Asked if police should have known how to respond better to the situation, if they could have somehow gotten Lane off the cover quickly, possibly increasing her chances of survival, McCarthy reiterated officers were dealing with a confused situation and, using a sports phrase, that people are now “playing Monday morning quarterback.”
“You can play Monday morning quarterback on what we should have done,” he said. “The bottom line is that we had an unsafe condition that we didn’t know what exactly we had.
“We didn’t know the extent of the voltage,” he continued. “Is it possible if we took a stretcher or something and hit her with it and got her off…? Again, I could play Monday morning quarterback and think of a million what-ifs we could have done. There’s a lot of things that we didn’t know, a lot of important factors: What was the extent of this box? How big was it? Was it the whole block?”
Asked about Miranda’s claim that he was told by another witness, a woman named Ann, that she saw a female police officer ask if anyone had a mirror to check if Lane was still breathing, McCarthy said, “I never heard that story.”
McCarthy said it was only when, after he returned to the scene from the hospital and Con Ed had shown up to fix the service box, that he understood the problem was confined to that spot.
“That was the first time I realized it was only a small area, just like a little manhole cover,” he said. “None of us are electricians.”
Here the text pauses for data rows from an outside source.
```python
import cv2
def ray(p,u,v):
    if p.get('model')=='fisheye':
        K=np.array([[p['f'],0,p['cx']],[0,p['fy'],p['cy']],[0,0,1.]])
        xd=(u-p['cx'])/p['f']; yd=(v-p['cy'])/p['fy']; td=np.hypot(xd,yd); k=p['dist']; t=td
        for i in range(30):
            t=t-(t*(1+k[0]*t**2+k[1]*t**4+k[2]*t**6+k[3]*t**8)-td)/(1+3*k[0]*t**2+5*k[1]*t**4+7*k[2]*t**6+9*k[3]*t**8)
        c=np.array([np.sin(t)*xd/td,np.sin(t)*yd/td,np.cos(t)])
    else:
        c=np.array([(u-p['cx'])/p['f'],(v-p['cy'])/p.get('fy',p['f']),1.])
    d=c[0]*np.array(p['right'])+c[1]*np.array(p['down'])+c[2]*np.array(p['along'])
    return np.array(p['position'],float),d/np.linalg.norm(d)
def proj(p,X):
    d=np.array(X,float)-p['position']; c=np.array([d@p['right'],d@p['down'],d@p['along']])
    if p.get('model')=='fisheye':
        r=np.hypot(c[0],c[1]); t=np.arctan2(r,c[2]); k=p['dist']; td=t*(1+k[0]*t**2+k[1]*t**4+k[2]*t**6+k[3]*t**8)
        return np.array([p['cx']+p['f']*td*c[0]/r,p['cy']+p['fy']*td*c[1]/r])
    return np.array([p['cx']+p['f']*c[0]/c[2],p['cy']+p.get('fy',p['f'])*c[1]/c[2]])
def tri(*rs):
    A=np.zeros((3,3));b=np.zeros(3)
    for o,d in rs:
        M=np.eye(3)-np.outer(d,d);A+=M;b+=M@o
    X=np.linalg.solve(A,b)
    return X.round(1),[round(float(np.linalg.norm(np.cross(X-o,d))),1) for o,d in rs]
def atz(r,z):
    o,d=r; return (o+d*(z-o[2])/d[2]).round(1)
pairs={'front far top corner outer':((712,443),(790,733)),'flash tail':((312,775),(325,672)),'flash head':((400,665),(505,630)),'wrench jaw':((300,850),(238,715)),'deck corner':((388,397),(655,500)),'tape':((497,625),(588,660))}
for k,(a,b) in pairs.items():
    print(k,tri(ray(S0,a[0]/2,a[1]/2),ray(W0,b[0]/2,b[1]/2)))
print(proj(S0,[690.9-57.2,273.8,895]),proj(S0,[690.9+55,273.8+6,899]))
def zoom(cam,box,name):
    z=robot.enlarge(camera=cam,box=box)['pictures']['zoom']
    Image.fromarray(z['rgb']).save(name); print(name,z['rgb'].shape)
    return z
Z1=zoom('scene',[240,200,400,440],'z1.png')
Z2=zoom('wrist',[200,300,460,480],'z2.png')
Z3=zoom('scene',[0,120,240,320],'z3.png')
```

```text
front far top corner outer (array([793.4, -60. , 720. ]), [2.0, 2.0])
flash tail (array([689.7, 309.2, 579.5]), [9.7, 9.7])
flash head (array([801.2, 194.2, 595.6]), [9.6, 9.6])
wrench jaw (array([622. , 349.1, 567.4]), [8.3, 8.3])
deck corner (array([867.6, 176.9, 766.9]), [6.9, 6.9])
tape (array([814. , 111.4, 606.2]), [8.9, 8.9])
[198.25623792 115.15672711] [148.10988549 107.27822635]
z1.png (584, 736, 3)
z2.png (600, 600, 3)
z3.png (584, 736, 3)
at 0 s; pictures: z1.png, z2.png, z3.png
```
Last week The Villager reported the Police Academy does not teach cadets how to respond to electrocution incidents.
“It’s nothing that I’ve experienced, to be honest with you, in my 20 years in the Police Department. It’s nothing that I want to experience again,” McCarthy said. “It was a tragic, tragic accident.”
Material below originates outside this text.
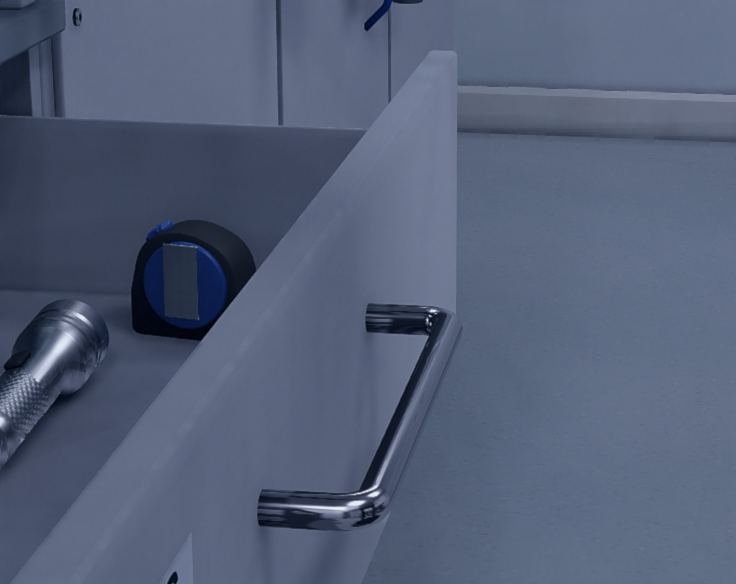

It’s still unclear exactly why Lane was electrocuted.
“The way some people explained it, maybe, because of her standing on that [plate], maybe she was tying the dogs up and she touched either the parking meter or there was a metal strip on the curb — but that’s just speculating,” McCarthy said.
In the weeks following Lane’s death, daily newspapers uncovered several more lethal “hot spots” in the East Village. Last week Con Ed released the results so far of its own ongoing investigation: With inspections completed on 75 percent of its 250,000 manholes and service boxes in the city and Westchester, 110 voltage-leaking hot spots — including manholes, junction boxes and lampposts, one near Cooper Union — were found and repaired.
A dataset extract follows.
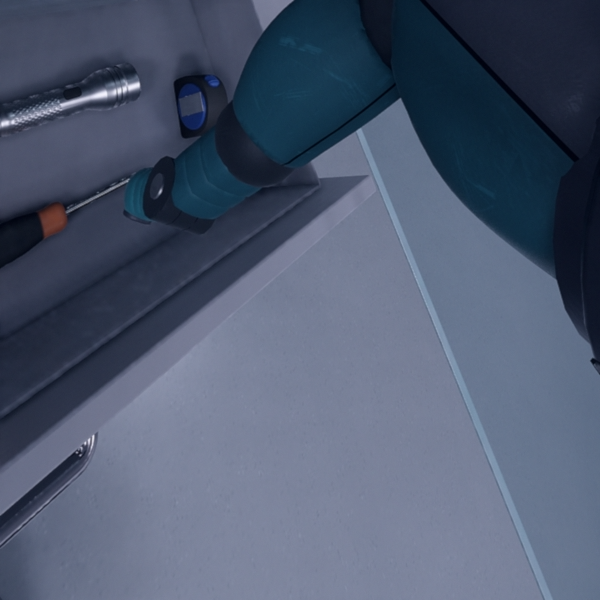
“It’s a major concern,” McCarthy said of the hot spots. “It’s something that they obviously have to correct and correct fast. It’s something that I don’t want to see happen in the East Village again.”
The C.O. noted police routinely see violence on the job, but Lane’s death was different.
“You respond to a lot of instances of shots fired, you find out later that these people have a very bad criminal history,” he said. “You can swallow that a lot better than you can a person like Jodie Lane, who was just a regular person out there innocently walking her dogs…. It’s almost unbelievable.”
McCarthy continues to maintain that the responding officers did the best under the circumstances.
“It’s a split-second thing, you’re going in, you don’t have a lot of factors,” he said. “This was an incident that we really didn’t have any factors. I feel that they had to make a very difficult assessment. And I think they did a very good job in making sure other people weren’t electrocuted.”
Asked about reports Lane’s family plans to sue the Police Department as well as Con Ed over the incident, McCarthy declined comment.
“My heart goes out to the family,” he said. “They’ve obviously been through a lot. In regard to the lawsuit, that really doesn’t have anything to do with me. I’m more concerned that somebody died in my precinct.”